Je serais le dernier à prétendre que les syndicats ne sont d’aucune utilité parce qu’ils ont négligé cela. Au contraire, les syndicats, en Angleterre aussi bien que dans les autres pays industriels, sont utiles aux classes travailleuses dans leur lutte contre le Capital. Le salaire moyen est égal à la somme des moyens de subsistance qui sont nécessaires aux ouvriers d’un pays donné pour conserver leur race suivant les conditions de vie de ce pays. Les conditions de vie peuvent être inégales pour des classes ouvrières différentes. Et le grand mérite des syndicats est qu’en luttant pour la défense du niveau du salaire et la réduction du temps de travail, ils s’efforcent de maintenir et d’élever leurs conditions de vie.

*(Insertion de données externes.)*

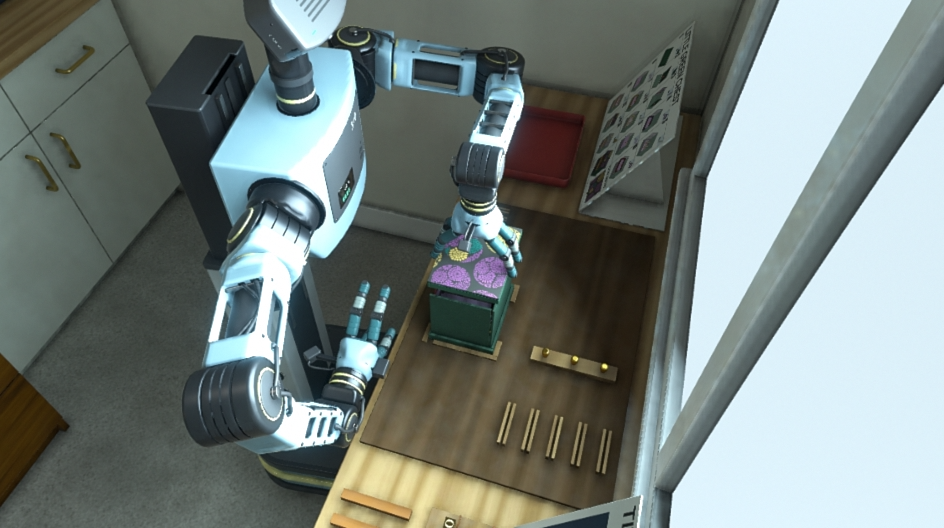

Il y a dans l’est de Londres de nombreuses professions dont le travail ne demande pas moins d’expérience et est pour le moins aussi pénible que celui des maçons et de leurs compagnons. Et cependant les ouvriers de ces professions gagnent à peine la moitié des salaires de ces ouvriers du bâtiment. D’où vient cela ? Simplement du fait qu’une forte organisation met ces derniers en mesure d’imposer un niveau de vie considérablement plus élevé comme norme des salaires, tandis que les premiers, inorganisés et impuissants, sont obligés de se soumettre non seulement à l’exploitation moyenne, mais aussi à l’exploitation arbitraire de leurs employeurs ; leurs conditions de vie deviennent de plus en plus inférieures, ils apprennent à vivre avec un salaire de plus en plus bas et leurs salaires baissent naturellement jusqu’au niveau qu’ils ont appris eux-mêmes à reconnaître comme suffisant.

La loi du salaire n’est donc pas invariable. Dans certaines limites elle n’est pas inflexible. A tous les moments, sauf dans

  1. F. Engels écrivit cet article dans The Labour Standard vers 1880.